Türkiye’de buğdayın sınır değerlerine yaklaştığını söyleyen İTB Hububat Mamulleri Toptan Ticareti Meslek Komitesi Başkanı Necati Polat, bundan sonraki aşamanın kırmızıçizgi olduğunu belirtti
NURETTİN BAKİ-ÖZEL HABER
Başta üretim olmak üzere çeşitli konularda sıkıntılar yaşayan hububat sektörü zor günler geçiriyor. Hububatın ve Türkiye’nin stratejik ürünü olan buğday ise bu sene üretimde geçen seneye göre düşüş yaşadı. Konuyla ilgili değerlendirmelerde bulunan İzmir Ticaret Borsası (İTB) Hububat Mamulleri Toptan Ticareti Meslek Komitesi Başkanı Necati Polat, buğdayda küçük bir hamleyle Türkiye’nin bölgesinin stratejik ülkesi konumuna gelebileceğini savundu. Polat, “Bir hamle yapılsa Türkiye 35-40 milyon ton buğday ile bölgesinin stratejik ülkesi olur. Buğdayda hakikaten bir ağabey konumuna gelebilir” dedi. Artan girdi maliyetleri nedeniyle çiftçinin buğday ekiminden kaçtığını belirten Polat, Türkiye’deki ekmek israfına da dikkat çekti. Günde 10 milyon ekmeğin israf edildiğini bildiren Polat, bunun 1,5 milyon ton buğdaya tekabül ettiğini açıkladı. Nadas tehlikesine da dikkat çeken Polat, “Türkiye’de her yıl 4,5 milyon hektar alan nadasa bırakılmakta. Zaten Türkiye’de toplam üretim alanları 18 milyon hektar. Buradan bakıldığında üretim alanlarının 4’te 1’i nadasa bırakılıyor” diye konuştu.

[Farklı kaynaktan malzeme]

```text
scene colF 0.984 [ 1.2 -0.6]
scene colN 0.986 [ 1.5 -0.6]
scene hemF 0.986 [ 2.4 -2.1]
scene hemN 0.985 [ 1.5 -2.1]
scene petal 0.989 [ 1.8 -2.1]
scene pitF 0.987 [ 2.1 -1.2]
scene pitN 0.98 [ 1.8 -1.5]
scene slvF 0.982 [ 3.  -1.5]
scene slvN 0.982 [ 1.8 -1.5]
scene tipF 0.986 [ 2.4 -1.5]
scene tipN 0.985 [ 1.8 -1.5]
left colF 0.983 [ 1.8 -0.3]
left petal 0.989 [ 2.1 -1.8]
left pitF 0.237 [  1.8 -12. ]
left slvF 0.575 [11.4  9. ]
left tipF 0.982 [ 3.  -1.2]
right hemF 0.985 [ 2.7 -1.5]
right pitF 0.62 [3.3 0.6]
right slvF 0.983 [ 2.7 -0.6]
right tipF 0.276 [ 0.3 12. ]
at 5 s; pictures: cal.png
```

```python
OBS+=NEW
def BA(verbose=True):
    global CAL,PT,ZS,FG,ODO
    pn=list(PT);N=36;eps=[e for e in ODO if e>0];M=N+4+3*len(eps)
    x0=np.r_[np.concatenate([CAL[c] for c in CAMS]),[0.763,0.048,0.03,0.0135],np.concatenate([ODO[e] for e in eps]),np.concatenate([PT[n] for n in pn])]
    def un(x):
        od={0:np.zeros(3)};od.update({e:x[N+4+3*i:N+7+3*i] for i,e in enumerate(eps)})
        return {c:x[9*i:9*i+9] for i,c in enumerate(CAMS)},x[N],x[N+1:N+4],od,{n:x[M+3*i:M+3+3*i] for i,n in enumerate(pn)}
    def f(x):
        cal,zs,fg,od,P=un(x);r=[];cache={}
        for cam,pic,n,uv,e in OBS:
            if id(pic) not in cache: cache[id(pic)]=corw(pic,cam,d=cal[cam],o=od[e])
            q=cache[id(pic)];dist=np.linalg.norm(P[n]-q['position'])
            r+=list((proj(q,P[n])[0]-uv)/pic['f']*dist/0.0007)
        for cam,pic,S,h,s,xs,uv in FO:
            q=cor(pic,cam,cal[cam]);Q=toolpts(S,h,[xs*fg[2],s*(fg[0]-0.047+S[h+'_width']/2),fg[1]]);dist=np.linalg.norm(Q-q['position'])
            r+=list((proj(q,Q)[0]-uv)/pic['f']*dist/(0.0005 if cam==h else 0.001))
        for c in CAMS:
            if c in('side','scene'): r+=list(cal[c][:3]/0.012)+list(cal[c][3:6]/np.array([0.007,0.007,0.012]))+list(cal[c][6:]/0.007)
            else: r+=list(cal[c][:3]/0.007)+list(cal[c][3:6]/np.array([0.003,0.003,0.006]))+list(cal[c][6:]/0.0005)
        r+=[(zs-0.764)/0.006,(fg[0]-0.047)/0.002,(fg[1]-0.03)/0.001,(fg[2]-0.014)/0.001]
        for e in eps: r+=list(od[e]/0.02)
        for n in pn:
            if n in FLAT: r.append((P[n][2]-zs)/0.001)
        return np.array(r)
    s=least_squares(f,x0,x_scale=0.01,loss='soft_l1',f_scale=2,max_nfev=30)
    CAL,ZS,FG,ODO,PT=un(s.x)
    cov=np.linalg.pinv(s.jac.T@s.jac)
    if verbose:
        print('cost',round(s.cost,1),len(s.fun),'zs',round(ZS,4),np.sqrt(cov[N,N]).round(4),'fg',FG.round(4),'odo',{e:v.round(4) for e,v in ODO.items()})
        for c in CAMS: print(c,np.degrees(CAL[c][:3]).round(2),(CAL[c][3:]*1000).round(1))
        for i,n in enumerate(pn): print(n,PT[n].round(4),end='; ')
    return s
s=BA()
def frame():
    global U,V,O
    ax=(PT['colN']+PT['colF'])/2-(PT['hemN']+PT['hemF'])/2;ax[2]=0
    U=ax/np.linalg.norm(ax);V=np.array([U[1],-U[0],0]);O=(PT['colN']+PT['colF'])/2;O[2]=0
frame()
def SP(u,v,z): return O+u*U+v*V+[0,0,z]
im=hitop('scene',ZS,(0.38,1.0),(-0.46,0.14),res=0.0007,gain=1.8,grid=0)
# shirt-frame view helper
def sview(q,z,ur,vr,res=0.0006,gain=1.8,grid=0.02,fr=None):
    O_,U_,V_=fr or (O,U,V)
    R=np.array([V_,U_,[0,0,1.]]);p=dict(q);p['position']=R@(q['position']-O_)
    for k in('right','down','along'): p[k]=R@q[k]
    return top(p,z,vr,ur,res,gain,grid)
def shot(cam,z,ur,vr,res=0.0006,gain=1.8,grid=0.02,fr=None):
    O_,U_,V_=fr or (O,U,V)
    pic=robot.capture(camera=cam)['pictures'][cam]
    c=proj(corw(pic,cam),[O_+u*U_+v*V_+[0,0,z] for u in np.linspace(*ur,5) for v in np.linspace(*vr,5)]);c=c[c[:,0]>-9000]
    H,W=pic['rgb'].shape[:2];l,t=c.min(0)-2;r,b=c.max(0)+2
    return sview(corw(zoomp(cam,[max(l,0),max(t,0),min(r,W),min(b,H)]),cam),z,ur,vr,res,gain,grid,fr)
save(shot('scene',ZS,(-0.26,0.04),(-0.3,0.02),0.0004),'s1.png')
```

İKİ DÜŞÜNCE ARASINDA SIKIŞTIK
Birçok sektörde olduğu gibi hububatçıların da dertli olduğunu aktaran İTB Meclis Üyesi Necati Polat, “Türkiye’de tarımın çok pembe, her şey güllük gülistanlık” ile “Türkiye’de tarım bitti, öldük bittik” düşüncesi arasında sıkışmış kalmış durumda olduğunu vurguladı. Türkiye genelinde çavdar ve buğday hasadının yüzde 80’den fazlasının tamamlandığını dile getiren Polat, “Mayıs ayı sonu itibariyle 2018-2019 hububat hasadı başladı. Çavdar ve buğday hasadı Türkiye genelinde yüzde 80 civarında tamamlanmış durumda. Daha yüksek kesimlerde hasat devam ediyor. 2018 yılında Türkiye’de üretilen ürünlerin yeterlilik derecesi, yani üretimin tüketimi karşılama yüzdesi TÜİK tarafından açıklandı. 2018 yılında Türkiye’de üretilen hububat ürünlerinin yeterlilik derecesi üretimin tüketimi karşılama yüzdesi yüzde 97,2. Bir önceki sene olan 2017’de ise bu rakam yüzde 98’di. Yani 2018 yılında hububat ürünlerinde bir miktar düşüş söz konusu” diye konuştu.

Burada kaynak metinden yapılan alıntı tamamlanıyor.